Gene | MGAS5005 gene product annotation | Log2FC(+Cu/–Cu) | P adj |
---|---|---|---|
CopY regulated | |||
copZ | Copper chaperone | 4.41 | 0.0000 |
copA | Copper-exporting ATPase | 4.39 | 0.0000 |
copY | CopAB ATPase metal-fist type repressor | 4.49 | 0.0000 |
CadC regulated | |||
cadD | Cadmium resistance protein | 3.15 | 0.0000 |
cadC | Cadmium efflux system accessory protein | 4.00 | 0.0000 |
AdcR regulated | |||
phtY | Internalin protein | −1.80 | 0.0000 |
rpsN | 30S ribosomal protein S14 | −1.72 | 0.0000 |
phtD | Histidine triad protein | −2.51 | 0.0000 |
adcAII | Laminin-binding protein | −2.37 | 0.0000 |
adhE | Acetaldehyde-CoA/alcohol dehydrogenase | −3.32 | 0.0000 |
MtsR regulated | |||
fhuG | Ferrichrome transporter permease | −1.99 | 0.0000 |
fhuB | Ferrichrome transporter permease | −1.81 | 0.0000 |
fhuD | Ferrichrome-binding protein | −1.91 | 0.0000 |
fhuA | Ferrichrome ABC transporter ATP-binding protein | −1.75 | 0.0000 |
nrdI.2 | Ribonucleotide reductase stimulatory protein | −1.57 | 0.0006 |
nrdE.2 | Ribonucleotide-diphosphate reductase subunit alpha | −1.64 | 0.0001 |
hupY | Cell surface protein | −2.29 | 0.0000 |
hupZ | Hypothetical protein M5005_Spy_0652 | −2.25 | 0.0000 |
siaD | ABC transporter ATP-binding protein | −2.34 | 0.0000 |
siaC | Ferrichrome ABC transporter ATP-binding protein | −2.71 | 0.0000 |
siaB | Ferrichrome transporter permease | −2.63 | 0.0000 |
siaA | Ferrichrome-binding protein | −2.28 | 0.0000 |
shp | Heme-binding protein | −1.80 | 0.0000 |
shr | Fe3+-siderophore transporter | −1.94 | 0.0000 |
GczA regulated | |||
gczA | TetR family transcriptional regulator | 0.03 | 0.9378 |
czcD | Cobalt-zinc-cadmium resistance protein | 0.46 | 0.2807 |
GSH import | |||
gshT | Amino acid ABC transporter substrate-binding protein | 0.90 | 0.1098 |
tcyB | Amino acid ABC transporter permease | 0.83 | 0.0409 |
tcyC | ABC transporter substrate-binding protein | 0.87 | 0.0443 |
GAS ΔcopA mutant strain was cultured with or without 5 μM added Cu for t = 5 h (n = 3).

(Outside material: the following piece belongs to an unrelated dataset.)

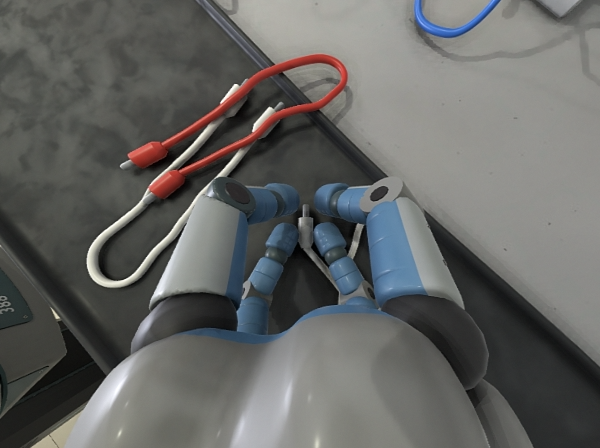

Total RNA was extracted, rRNA was depleted, and cDNA was generated and finally sequenced by Illumina. Differential gene expression was determined using DeSeq2 and is presented as the fold change (FC) in gene expression in the Cu-treated cultures relative to that in the untreated control. Only genes of interest are listed. These are genes regulated by metal-sensing transcriptional regulators CopY, CadC (45), AdcR (43), MtsR (44), and GczA (46), as well as those that encode components of the putative GSH uptake system (50). A complete list of differentially regulated genes is provided in Data Set S1.